Hans Dieter Poetsch (L), Chairman of the Supervisory Board of Volkswagen AG, and Volkswagen Group Chairman Matthias Mueller (R), arrive to the press conference to announce the latest update in the company's handling of the engine emissions scandal on December 10, 2015 in Wolfsburg, Germany.
Photograph by Carsten Koall—Getty Images
By Reuters
October 7, 2016

Volkswagen is not considering the sale of any of its brands or a capital increase to cope with the costs of the emissions scandal, its supervisory board Chairman Hans Dieter Poetsch told German daily Boersen-Zeitung.

“The Volkswagen group is financially solid and has many options for financing,” Poetsch said in the interview published on Friday.

“And that is without extraordinary measures such as a capital increase. That is not being considered at this time. We are also not thinking of selling parts of our brands,” he added.

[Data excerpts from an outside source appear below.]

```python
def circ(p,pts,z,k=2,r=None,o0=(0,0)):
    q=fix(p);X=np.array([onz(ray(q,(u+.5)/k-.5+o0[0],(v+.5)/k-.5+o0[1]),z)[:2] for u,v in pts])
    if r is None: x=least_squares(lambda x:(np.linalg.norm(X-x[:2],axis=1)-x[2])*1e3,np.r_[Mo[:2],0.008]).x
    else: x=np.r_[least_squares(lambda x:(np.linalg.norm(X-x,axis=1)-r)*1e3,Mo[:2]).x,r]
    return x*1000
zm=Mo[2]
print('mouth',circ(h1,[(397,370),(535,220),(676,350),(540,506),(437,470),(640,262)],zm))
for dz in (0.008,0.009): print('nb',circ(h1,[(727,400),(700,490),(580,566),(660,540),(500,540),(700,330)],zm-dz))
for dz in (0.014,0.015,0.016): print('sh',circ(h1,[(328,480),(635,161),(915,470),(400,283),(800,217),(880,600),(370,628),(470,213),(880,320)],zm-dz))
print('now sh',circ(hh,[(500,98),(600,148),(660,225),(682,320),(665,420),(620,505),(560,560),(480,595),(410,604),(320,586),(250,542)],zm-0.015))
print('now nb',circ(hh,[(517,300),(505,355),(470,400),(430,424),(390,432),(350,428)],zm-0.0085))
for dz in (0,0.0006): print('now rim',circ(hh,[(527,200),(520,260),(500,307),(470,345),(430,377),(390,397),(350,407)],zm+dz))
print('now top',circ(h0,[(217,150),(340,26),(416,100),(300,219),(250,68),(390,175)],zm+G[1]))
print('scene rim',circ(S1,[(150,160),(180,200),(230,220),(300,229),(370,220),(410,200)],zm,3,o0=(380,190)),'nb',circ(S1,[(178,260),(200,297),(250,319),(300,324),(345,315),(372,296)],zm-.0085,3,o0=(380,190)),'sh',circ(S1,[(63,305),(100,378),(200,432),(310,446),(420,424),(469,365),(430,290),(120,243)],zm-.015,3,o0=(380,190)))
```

Volkswagen has set aside €17.8 billion ($19.8 billion) to pay for costs related to the global emissions cheating scandal. The company faces civil litigation and potential fines from government regulators in the EU and other markets.

Poetsch indicated that he did not expect further provisions to be needed.

“The items that seem most likely are reflected in the provisions made so far. From today’s point of view, that is robust,” he told Boersen-Zeitung.